Не понимавшие Щедрина считали, что он просто зубоскалил: Писарев назвал свою статью о нем «Цветы невинного юмора». Вот этот «невинный юмор» — это и есть такой смех, который никакого значения не имеет; но, конечно, к Щедрину это совершенно неприменимо, потому что Щедрин не был юмористом, а сатириком, иронистом.

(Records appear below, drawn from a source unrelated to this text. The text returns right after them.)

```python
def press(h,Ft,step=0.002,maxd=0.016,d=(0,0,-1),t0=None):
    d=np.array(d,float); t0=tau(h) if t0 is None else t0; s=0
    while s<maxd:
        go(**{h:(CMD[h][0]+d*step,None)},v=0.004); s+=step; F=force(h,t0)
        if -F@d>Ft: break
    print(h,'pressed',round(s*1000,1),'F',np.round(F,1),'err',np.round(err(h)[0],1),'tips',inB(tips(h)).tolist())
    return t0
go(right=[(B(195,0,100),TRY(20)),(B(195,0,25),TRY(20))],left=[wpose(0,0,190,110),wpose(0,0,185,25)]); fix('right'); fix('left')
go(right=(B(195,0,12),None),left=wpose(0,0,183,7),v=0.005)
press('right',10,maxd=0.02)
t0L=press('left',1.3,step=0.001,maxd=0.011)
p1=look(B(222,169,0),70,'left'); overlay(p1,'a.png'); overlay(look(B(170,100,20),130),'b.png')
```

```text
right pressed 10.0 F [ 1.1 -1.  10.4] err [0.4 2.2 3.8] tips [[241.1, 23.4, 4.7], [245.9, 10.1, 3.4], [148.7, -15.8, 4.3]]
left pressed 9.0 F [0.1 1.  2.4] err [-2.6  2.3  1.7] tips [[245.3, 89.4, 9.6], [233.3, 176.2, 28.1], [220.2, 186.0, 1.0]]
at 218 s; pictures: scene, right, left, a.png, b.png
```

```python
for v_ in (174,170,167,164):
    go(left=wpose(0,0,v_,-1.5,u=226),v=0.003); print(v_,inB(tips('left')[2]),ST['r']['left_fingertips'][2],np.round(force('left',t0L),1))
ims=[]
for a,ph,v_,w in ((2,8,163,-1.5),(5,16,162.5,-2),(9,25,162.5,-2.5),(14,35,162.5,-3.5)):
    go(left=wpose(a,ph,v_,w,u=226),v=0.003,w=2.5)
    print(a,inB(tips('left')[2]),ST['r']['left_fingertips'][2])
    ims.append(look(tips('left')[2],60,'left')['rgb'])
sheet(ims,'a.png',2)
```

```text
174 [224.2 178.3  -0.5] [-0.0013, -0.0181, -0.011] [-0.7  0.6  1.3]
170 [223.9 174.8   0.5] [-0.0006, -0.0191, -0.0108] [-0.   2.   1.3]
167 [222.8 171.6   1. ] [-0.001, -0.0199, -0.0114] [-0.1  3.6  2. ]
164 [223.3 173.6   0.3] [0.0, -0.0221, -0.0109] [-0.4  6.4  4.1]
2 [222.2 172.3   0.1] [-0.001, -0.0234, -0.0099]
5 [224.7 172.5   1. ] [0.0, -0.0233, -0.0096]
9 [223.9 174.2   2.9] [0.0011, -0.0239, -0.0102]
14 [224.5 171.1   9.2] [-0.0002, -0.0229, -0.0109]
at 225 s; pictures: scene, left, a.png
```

Есть еще «юмор висельника», юмор человека, поставленного в отчаянное положение, но бесстрашного и помогающего себе пережить роковые часы бесшабашной шуткой: мне-де все трын-трава. Этим он успокаивает и приводит себя в равновесие. Между так называемым Galgenhumor (юмором висельника) и «цветами невинного юмора» лежит настоящий юмор, юмор человека уравновешенного, юмор как бы увлажненный не упавшей из глаз слезой; он проявляется в том случае, когда писатель знает, что «скучно жить на этом свете, господа»7, как говорит Гоголь, когда он знает, что жизнь — тяжелая вещь, и хочет сам отдохнуть от этой жизни и других заставить отдохнуть, и поэтому так ее изображает, что вы говорите: какие милые люди, но как они жалки, как много в них смешного, как похожи все их страдания на какое-то ребячество. Это — стихия Диккенса.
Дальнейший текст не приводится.